Ne abbiamo parlato con Luca Attias, Commissario straordinario per l’attuazione dell’Agenda Digitale, il cui team ha il compito di sviluppare e coordinare programmi di digitalizzazione della Pubblica Amministrazione.
Attias, come spiega il ritardo del nostro Paese?
Negli anni, il tema delle competenze digitali di base non è stato abbastanza approfondito. Il nostro Paese sconta una mancanza di continuità progettuale legata ai frequenti cambi di governo che, insediandosi, smantellano il lavoro di quelli precedenti. Ma processi come la digitalizzazione e l’istruzione hanno bisogno di tempo per essere sviluppati e consolidati. È una di quelle circostanze in cui nella politica dovrebbe prevalere il bene comune.
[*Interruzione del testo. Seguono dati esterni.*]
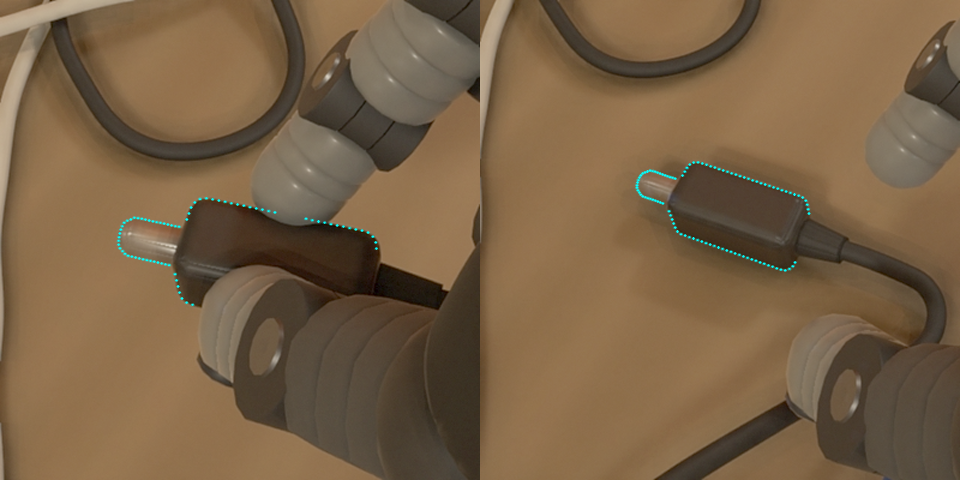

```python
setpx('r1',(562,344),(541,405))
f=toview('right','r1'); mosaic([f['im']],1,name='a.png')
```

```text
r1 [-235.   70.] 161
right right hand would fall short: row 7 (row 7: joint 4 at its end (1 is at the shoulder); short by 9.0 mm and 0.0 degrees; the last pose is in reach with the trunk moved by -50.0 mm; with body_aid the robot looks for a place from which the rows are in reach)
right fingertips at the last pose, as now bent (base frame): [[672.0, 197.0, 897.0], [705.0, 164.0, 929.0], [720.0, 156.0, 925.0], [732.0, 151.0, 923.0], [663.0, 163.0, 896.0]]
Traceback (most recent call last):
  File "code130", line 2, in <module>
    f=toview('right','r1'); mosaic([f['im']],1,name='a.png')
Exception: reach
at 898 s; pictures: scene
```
Un’assenza di strategia che può creare “emarginati digitali”, gruppi a rischio di esclusione sociale e, tra questi, ci sono sicuramente gli anziani.
Di fronte a questo scenario, il pensiero corre subito agli anziani, ma chi rischia di patire il divario digitale sono invece i giovani. Gran parte degli adolescenti e dei nativi digitali passa ore sugli smartphone, ma ne fanno un utilizzo corretto o andrebbero accompagnati? Occorre un’educazione alla cittadinanza digitale. Gli anziani, proprio in virtù della loro esperienza, sono quelli che più di altri hanno coscienza e consapevolezza. Ecco perché il rapporto tra anziani e nuove generazioni – anche da un punto di vista digitale – è fondamentale. In prospettiva, se si facesse servizio civile digitale sarebbe un grande successo e questo perché si potrebbe lavorare su uno scambio tra generazioni.
Che genere di scambio?
Come scrive Alfonso Fuggetta nel suo libro Cittadini al tempo di Internet, i digital immigrants – i non nativi digitali, per intenderci – hanno una grande responsabilità poiché devono da un lato saper accogliere le novità, la sana e travolgente ingenuità dei nativi, e dall’altra aiutarli a sviluppare quella maturità che va ben oltre la superficiale dimestichezza con gli strumenti di Internet. È un connubio vitale dal quale loro potrebbero apprendere invece la dimestichezza con gli strumenti digitali.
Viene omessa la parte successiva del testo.